Optimizing Surface Characteristics Data Collection by Re-Using the Data for Project Level Road Design
Authors: Benoit Petitclerc, John Laurent and Richard Habel (Pavemetrics)
Abstract: This article proposes a way to reuse the 3D road surface condition data to create road surface model and avoid expensive manual road surface surveys that require road closures. This new approach provides a way to tag collected high resolution high accuracy transverse road profile data acquired by a LCMS system (Laser Crack Measuring System – Pavemetrics) with a highly accurate GNSS-INS system (Applanix POS-LV – Trimble) to measure both road surface condition and to generate a survey grade accuracy terrain map of any road surface.

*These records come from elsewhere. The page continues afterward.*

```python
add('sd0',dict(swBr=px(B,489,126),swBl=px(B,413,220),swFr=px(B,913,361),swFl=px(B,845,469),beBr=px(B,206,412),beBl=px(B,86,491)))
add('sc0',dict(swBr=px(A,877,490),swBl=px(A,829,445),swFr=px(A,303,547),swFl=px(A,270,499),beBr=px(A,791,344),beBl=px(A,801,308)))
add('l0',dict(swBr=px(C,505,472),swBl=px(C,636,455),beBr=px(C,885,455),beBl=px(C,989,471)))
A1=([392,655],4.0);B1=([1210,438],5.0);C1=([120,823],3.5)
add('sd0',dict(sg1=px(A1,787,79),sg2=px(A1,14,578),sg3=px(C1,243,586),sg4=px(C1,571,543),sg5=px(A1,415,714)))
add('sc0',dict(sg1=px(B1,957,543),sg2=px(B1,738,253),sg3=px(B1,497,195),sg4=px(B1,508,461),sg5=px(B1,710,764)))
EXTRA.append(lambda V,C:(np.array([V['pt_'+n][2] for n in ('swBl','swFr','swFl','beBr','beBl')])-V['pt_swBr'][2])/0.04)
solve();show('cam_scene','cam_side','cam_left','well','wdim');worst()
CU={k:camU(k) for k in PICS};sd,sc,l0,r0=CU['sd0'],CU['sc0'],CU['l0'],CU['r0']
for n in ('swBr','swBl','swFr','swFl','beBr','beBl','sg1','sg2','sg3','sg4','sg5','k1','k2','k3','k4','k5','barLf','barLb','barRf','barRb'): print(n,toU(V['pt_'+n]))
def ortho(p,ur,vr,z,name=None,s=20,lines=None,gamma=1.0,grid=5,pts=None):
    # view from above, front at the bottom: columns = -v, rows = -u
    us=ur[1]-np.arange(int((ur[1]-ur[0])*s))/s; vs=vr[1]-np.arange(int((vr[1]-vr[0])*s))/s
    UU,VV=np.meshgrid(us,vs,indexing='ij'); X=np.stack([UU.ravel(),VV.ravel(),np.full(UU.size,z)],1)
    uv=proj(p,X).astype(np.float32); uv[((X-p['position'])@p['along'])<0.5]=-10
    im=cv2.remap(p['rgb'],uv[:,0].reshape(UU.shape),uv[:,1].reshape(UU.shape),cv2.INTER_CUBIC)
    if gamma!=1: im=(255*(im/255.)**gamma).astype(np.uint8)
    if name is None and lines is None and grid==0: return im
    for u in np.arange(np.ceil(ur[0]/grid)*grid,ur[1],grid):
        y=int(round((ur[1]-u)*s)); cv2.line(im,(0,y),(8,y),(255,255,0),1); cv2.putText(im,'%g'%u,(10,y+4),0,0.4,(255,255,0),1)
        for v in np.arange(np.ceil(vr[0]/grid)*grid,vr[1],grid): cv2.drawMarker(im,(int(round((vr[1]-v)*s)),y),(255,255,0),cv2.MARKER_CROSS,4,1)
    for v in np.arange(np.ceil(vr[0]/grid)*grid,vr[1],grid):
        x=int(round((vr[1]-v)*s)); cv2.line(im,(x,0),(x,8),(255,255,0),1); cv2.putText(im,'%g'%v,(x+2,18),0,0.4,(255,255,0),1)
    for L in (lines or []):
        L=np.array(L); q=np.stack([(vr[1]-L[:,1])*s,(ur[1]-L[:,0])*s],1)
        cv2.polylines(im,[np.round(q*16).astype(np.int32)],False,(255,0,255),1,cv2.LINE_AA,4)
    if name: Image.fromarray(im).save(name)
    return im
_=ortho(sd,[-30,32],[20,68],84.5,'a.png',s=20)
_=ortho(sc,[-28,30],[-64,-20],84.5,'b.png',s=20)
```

The information provided by the 3D LCMS system, DMI, Applanix POS-LV, GPS with local RTK corrections and post processing (POSPac-Trimble) software are used to generate the road surface models with repeatable measurements and accuracy compared to surveyed control points. This process results in significant productivity improvements, optimization of the quantity of material that needs to be carried in and out, lower survey costs, decreased traffic interruptions and improved safety of surveyors while improving the quality and resolution of the road surface models.